“Fair play” in scientific publication

Subject:  Multidisciplinary
Round table with the attendants of the seminar
Author: Samdra Pérez

The publishers of the UOC’s academic journals joined sociologist, philosopher and researcher from the CSIC, Fernando Aguiar, to reflect on ethical considerations in the world of scientific publication.

In 1998, the press gave wide coverage to a study published in the prestigious journal The Lancet linking the MMR viral vaccine with autism, which resulted in many parents around the world refusing to vaccinate their children. Just six years later, journalist Brian Deer uncovered the truth; the study had been funded by a law firm and the results were false.

This well-known case formed the subject of the opening address for the UOC’s 5th Scientific Publishing Seminar given by the University’s Vice President for Strategic Planning and Research, Marta Aymerich. This case, which represents the epitome of serious praxis error and irreversible consequences, provided the perfect starting point for a discussion on the ethics of scientific publishing.

Fernando Aguiar, a researcher at the CSIC’s Institute of Philosophy, then gave a presentation on the values, distortion and transformation of the publication system, providing anecdotes and case studies based on his own professional experience as director of one of Spain’s leading sociology magazines: the Revista Internacional de Sociología (International Sociology Journal, RIS).

Publishing, the good and the bad

Aguiar assumed a positive approach in terms of ethics in publishing: “When we consider the moral or ethical issues of publishing, we tend to think of negatives aspects rather than the positive values that underpin the publishing system. These remain in the background and, as publishers, we need to protect them”.

To that end, Aguiar began his talk by listing the moral and institutional values of an ideal publication system before going on to point out the factors with the potential to undermine them.

  • Impartiality (equal assessment for all), merit, effort and originality (preventing fraud, plagiarism or copying), were the moral values he cited as being central to ensuring “fair play” and developing a “just system”. ​
  • The expert also outlined the basic ethical code required to cultivate the professional practices of researchers. He started with the theory of sociologist Robert K. Merton: recording, certification, dissemination, conservation and, recently, assessment as well. These values are based on the desire for recognition, and it is at this point that the emotional factor comes into play in relation to moral values.

System distortion

Based on the framework of this model, Aguiar identified the moral and ethical issues related to scientific publication, the potential distortions to the system on the part of all the stakeholders involved in publishing across all stages: assessment, measurement and diffusion.

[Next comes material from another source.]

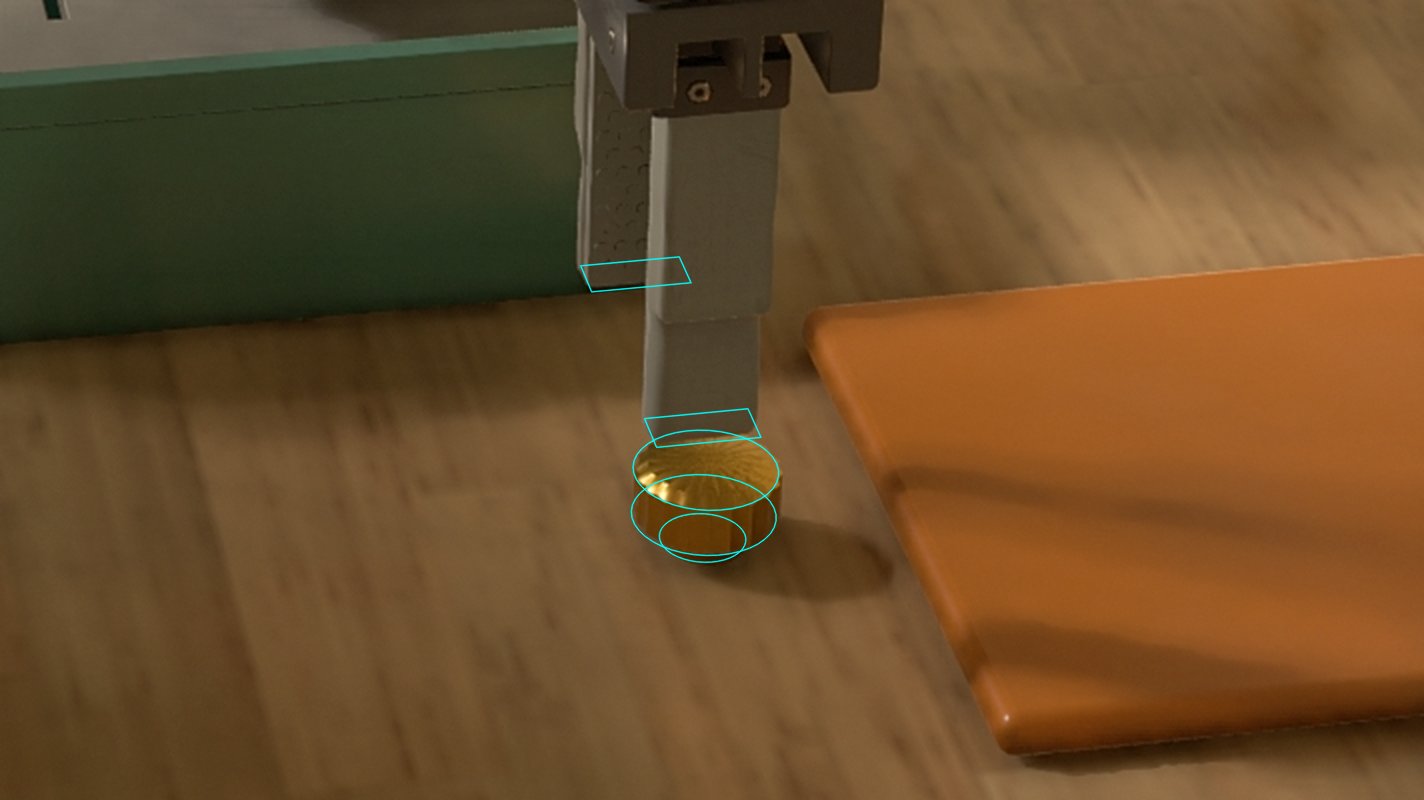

  • To begin with, authors may succumb to plagiarism, autoplagiarism, false authorship, attempts to pressure publishers or the use of personal influence. Similarly, publishers may show bias or be drawn into the theft of an idea, and reviewers could fall into the trap of endogamy or conservatism, which would impede innovation and risk-taking.
  • In terms of measurement, distortions can occur in the form of reference networks, pressure groups or an excess of qualitative fervour, which Aguiar emphasized with the example of a Forges cartoon poking fun at the academic world’s preoccupation for having articles published in journals belonging to the Journal Citation Report (JCR).
  • Finally, diffusion can be influenced by the commercialization of knowledge or the activities of predatory journals. Another important factor to consider is the secondary status of the book in favour of the article.

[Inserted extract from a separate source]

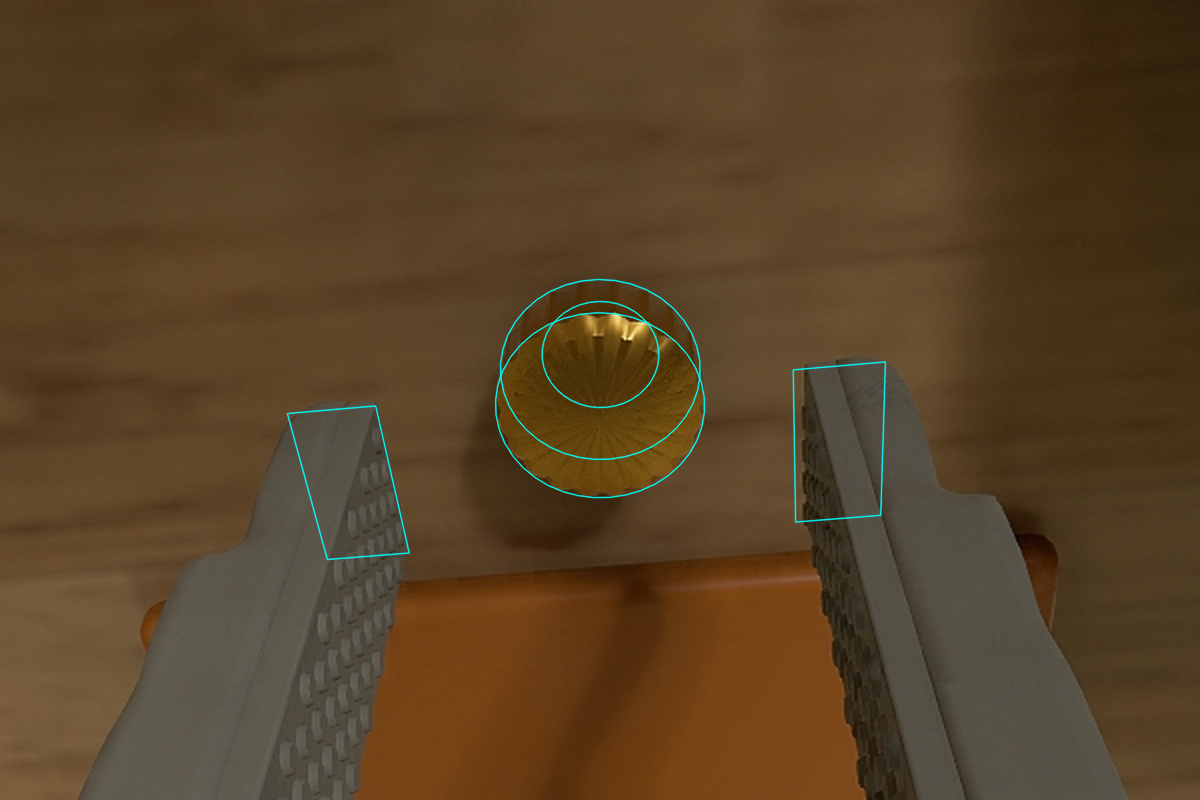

The guest speaker provided several examples of situations he had personally observed over the course of his five years as director of the Revista Internacional de Sociología.

The transformational process

Aguiar went on to suggest alternatives to the current publishing model through the introduction of changes that promote the preservation of its virtues, before commenting on the pros and cons of adopting alternatives to the impact indexes and the predominance of qualitative assessment.

Concluding with a review of the points of the San Francisco Declaration on Research Assessment (DORA) and the Leiden Manifesto for Research Metrics, the informative lecture sparked numerous questions, making for a lively hour-long final Q&A session, featuring the participation of all the journal representatives in attendance.

This marks the fifth in a series of scientific publishing seminars organized by Library and Learning Resources and coordinated by Elsa Corominas at the UOC.